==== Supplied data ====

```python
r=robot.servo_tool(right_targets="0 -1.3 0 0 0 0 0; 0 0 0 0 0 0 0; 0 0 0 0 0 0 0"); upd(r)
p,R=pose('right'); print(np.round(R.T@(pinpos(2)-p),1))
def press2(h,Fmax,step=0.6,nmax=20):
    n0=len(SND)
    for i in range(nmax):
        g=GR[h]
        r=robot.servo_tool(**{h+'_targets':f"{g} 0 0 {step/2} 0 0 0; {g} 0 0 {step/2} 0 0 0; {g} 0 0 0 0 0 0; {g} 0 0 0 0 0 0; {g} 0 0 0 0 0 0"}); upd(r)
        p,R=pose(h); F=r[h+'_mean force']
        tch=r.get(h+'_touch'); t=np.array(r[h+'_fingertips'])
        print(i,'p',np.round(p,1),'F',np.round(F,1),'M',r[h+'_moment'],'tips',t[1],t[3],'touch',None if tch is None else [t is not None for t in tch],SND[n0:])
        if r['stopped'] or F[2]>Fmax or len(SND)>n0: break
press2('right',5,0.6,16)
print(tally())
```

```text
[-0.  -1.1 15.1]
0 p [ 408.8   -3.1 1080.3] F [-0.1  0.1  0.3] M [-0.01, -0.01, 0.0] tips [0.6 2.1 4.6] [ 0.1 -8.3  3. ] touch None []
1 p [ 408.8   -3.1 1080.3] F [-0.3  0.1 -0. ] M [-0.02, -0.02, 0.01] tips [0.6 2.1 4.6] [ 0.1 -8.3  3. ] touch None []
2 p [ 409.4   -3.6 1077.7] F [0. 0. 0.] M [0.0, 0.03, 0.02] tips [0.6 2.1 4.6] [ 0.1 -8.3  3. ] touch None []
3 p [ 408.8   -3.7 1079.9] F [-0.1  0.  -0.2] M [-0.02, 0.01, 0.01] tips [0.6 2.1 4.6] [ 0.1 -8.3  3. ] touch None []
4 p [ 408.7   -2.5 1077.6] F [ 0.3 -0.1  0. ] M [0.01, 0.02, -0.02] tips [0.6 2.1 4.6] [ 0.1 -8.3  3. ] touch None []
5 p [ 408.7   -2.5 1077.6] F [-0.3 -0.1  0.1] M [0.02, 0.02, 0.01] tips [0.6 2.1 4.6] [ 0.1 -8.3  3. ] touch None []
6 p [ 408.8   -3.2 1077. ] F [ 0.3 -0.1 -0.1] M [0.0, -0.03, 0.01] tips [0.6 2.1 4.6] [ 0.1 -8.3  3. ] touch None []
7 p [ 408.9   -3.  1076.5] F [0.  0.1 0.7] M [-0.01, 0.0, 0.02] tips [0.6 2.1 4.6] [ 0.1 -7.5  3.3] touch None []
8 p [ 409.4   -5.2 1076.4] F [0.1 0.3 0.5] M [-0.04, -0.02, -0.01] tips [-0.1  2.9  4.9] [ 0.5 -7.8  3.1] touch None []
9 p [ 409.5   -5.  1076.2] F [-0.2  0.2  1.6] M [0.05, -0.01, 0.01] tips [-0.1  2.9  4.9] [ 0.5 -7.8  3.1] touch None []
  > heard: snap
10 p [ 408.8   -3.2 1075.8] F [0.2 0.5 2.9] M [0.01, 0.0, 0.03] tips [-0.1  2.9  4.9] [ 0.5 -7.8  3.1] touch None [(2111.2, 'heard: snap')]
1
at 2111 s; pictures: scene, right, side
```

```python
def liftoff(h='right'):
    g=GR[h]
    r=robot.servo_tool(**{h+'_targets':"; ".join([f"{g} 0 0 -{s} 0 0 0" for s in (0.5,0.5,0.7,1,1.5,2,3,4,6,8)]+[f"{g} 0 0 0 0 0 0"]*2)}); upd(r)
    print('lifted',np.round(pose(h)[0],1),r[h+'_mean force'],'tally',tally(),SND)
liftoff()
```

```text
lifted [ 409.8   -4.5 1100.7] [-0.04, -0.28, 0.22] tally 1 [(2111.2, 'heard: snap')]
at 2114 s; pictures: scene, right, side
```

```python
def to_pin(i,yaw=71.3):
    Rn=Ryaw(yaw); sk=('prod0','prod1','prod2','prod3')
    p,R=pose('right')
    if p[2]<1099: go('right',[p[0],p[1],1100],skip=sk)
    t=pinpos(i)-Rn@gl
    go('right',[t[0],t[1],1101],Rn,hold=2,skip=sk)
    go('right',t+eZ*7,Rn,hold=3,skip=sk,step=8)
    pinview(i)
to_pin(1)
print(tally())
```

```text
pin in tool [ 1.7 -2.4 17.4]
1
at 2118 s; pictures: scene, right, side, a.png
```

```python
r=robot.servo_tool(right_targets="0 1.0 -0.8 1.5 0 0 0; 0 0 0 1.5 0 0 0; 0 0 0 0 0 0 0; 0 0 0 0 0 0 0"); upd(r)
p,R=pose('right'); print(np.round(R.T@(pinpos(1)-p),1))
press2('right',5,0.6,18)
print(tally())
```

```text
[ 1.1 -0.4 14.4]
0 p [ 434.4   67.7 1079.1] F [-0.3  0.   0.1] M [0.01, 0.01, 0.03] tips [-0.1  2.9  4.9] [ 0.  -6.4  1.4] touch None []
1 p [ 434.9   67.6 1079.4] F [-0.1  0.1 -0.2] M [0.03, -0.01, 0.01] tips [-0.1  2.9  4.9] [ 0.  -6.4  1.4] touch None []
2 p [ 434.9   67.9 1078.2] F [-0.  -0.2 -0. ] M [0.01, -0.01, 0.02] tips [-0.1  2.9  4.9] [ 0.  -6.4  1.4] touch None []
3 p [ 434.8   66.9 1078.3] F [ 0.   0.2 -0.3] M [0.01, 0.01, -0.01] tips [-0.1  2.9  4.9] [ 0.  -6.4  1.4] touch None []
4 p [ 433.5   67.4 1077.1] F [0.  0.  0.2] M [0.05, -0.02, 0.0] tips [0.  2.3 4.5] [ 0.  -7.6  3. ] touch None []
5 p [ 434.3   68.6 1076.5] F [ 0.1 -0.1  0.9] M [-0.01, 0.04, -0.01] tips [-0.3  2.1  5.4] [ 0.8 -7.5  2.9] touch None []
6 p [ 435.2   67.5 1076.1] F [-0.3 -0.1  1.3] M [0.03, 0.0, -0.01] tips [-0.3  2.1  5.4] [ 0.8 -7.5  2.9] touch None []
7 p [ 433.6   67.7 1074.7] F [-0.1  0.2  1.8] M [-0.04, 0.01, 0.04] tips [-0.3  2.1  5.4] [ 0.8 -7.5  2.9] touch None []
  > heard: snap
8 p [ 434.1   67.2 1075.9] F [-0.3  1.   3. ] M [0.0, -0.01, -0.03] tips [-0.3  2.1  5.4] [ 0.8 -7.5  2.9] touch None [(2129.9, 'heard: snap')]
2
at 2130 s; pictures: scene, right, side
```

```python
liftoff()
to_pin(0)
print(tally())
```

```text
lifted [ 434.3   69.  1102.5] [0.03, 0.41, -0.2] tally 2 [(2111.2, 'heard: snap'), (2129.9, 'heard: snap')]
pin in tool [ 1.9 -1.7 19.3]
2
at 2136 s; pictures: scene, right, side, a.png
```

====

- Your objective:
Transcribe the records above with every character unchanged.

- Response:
```python
r=robot.servo_tool(right_targets="0 -1.3 0 0 0 0 0; 0 0 0 0 0 0 0; 0 0 0 0 0 0 0"); upd(r)
p,R=pose('right'); print(np.round(R.T@(pinpos(2)-p),1))
def press2(h,Fmax,step=0.6,nmax=20):
    n0=len(SND)
    for i in range(nmax):
        g=GR[h]
        r=robot.servo_tool(**{h+'_targets':f"{g} 0 0 {step/2} 0 0 0; {g} 0 0 {step/2} 0 0 0; {g} 0 0 0 0 0 0; {g} 0 0 0 0 0 0; {g} 0 0 0 0 0 0"}); upd(r)
        p,R=pose(h); F=r[h+'_mean force']
        tch=r.get(h+'_touch'); t=np.array(r[h+'_fingertips'])
        print(i,'p',np.round(p,1),'F',np.round(F,1),'M',r[h+'_moment'],'tips',t[1],t[3],'touch',None if tch is None else [t is not None for t in tch],SND[n0:])
        if r['stopped'] or F[2]>Fmax or len(SND)>n0: break
press2('right',5,0.6,16)
print(tally())
```

```text
[-0.  -1.1 15.1]
0 p [ 408.8   -3.1 1080.3] F [-0.1  0.1  0.3] M [-0.01, -0.01, 0.0] tips [0.6 2.1 4.6] [ 0.1 -8.3  3. ] touch None []
1 p [ 408.8   -3.1 1080.3] F [-0.3  0.1 -0. ] M [-0.02, -0.02, 0.01] tips [0.6 2.1 4.6] [ 0.1 -8.3  3. ] touch None []
2 p [ 409.4   -3.6 1077.7] F [0. 0. 0.] M [0.0, 0.03, 0.02] tips [0.6 2.1 4.6] [ 0.1 -8.3  3. ] touch None []
3 p [ 408.8   -3.7 1079.9] F [-0.1  0.  -0.2] M [-0.02, 0.01, 0.01] tips [0.6 2.1 4.6] [ 0.1 -8.3  3. ] touch None []
4 p [ 408.7   -2.5 1077.6] F [ 0.3 -0.1  0. ] M [0.01, 0.02, -0.02] tips [0.6 2.1 4.6] [ 0.1 -8.3  3. ] touch None []
5 p [ 408.7   -2.5 1077.6] F [-0.3 -0.1  0.1] M [0.02, 0.02, 0.01] tips [0.6 2.1 4.6] [ 0.1 -8.3  3. ] touch None []
6 p [ 408.8   -3.2 1077. ] F [ 0.3 -0.1 -0.1] M [0.0, -0.03, 0.01] tips [0.6 2.1 4.6] [ 0.1 -8.3  3. ] touch None []
7 p [ 408.9   -3.  1076.5] F [0.  0.1 0.7] M [-0.01, 0.0, 0.02] tips [0.6 2.1 4.6] [ 0.1 -7.5  3.3] touch None []
8 p [ 409.4   -5.2 1076.4] F [0.1 0.3 0.5] M [-0.04, -0.02, -0.01] tips [-0.1  2.9  4.9] [ 0.5 -7.8  3.1] touch None []
9 p [ 409.5   -5.  1076.2] F [-0.2  0.2  1.6] M [0.05, -0.01, 0.01] tips [-0.1  2.9  4.9] [ 0.5 -7.8  3.1] touch None []
  > heard: snap
10 p [ 408.8   -3.2 1075.8] F [0.2 0.5 2.9] M [0.01, 0.0, 0.03] tips [-0.1  2.9  4.9] [ 0.5 -7.8  3.1] touch None [(2111.2, 'heard: snap')]
1
at 2111 s; pictures: scene, right, side
```

```python
def liftoff(h='right'):
    g=GR[h]
    r=robot.servo_tool(**{h+'_targets':"; ".join([f"{g} 0 0 -{s} 0 0 0" for s in (0.5,0.5,0.7,1,1.5,2,3,4,6,8)]+[f"{g} 0 0 0 0 0 0"]*2)}); upd(r)
    print('lifted',np.round(pose(h)[0],1),r[h+'_mean force'],'tally',tally(),SND)
liftoff()
```

```text
lifted [ 409.8   -4.5 1100.7] [-0.04, -0.28, 0.22] tally 1 [(2111.2, 'heard: snap')]
at 2114 s; pictures: scene, right, side
```

```python
def to_pin(i,yaw=71.3):
    Rn=Ryaw(yaw); sk=('prod0','prod1','prod2','prod3')
    p,R=pose('right')
    if p[2]<1099: go('right',[p[0],p[1],1100],skip=sk)
    t=pinpos(i)-Rn@gl
    go('right',[t[0],t[1],1101],Rn,hold=2,skip=sk)
    go('right',t+eZ*7,Rn,hold=3,skip=sk,step=8)
    pinview(i)
to_pin(1)
print(tally())
```

```text
pin in tool [ 1.7 -2.4 17.4]
1
at 2118 s; pictures: scene, right, side, a.png
```

```python
r=robot.servo_tool(right_targets="0 1.0 -0.8 1.5 0 0 0; 0 0 0 1.5 0 0 0; 0 0 0 0 0 0 0; 0 0 0 0 0 0 0"); upd(r)
p,R=pose('right'); print(np.round(R.T@(pinpos(1)-p),1))
press2('right',5,0.6,18)
print(tally())
```

```text
[ 1.1 -0.4 14.4]
0 p [ 434.4   67.7 1079.1] F [-0.3  0.   0.1] M [0.01, 0.01, 0.03] tips [-0.1  2.9  4.9] [ 0.  -6.4  1.4] touch None []
1 p [ 434.9   67.6 1079.4] F [-0.1  0.1 -0.2] M [0.03, -0.01, 0.01] tips [-0.1  2.9  4.9] [ 0.  -6.4  1.4] touch None []
2 p [ 434.9   67.9 1078.2] F [-0.  -0.2 -0. ] M [0.01, -0.01, 0.02] tips [-0.1  2.9  4.9] [ 0.  -6.4  1.4] touch None []
3 p [ 434.8   66.9 1078.3] F [ 0.   0.2 -0.3] M [0.01, 0.01, -0.01] tips [-0.1  2.9  4.9] [ 0.  -6.4  1.4] touch None []
4 p [ 433.5   67.4 1077.1] F [0.  0.  0.2] M [0.05, -0.02, 0.0] tips [0.  2.3 4.5] [ 0.  -7.6  3. ] touch None []
5 p [ 434.3   68.6 1076.5] F [ 0.1 -0.1  0.9] M [-0.01, 0.04, -0.01] tips [-0.3  2.1  5.4] [ 0.8 -7.5  2.9] touch None []
6 p [ 435.2   67.5 1076.1] F [-0.3 -0.1  1.3] M [0.03, 0.0, -0.01] tips [-0.3  2.1  5.4] [ 0.8 -7.5  2.9] touch None []
7 p [ 433.6   67.7 1074.7] F [-0.1  0.2  1.8] M [-0.04, 0.01, 0.04] tips [-0.3  2.1  5.4] [ 0.8 -7.5  2.9] touch None []
  > heard: snap
8 p [ 434.1   67.2 1075.9] F [-0.3  1.   3. ] M [0.0, -0.01, -0.03] tips [-0.3  2.1  5.4] [ 0.8 -7.5  2.9] touch None [(2129.9, 'heard: snap')]
2
at 2130 s; pictures: scene, right, side
```

```python
liftoff()
to_pin(0)
print(tally())
```

```text
lifted [ 434.3   69.  1102.5] [0.03, 0.41, -0.2] tally 2 [(2111.2, 'heard: snap'), (2129.9, 'heard: snap')]
pin in tool [ 1.9 -1.7 19.3]
2
at 2136 s; pictures: scene, right, side, a.png
```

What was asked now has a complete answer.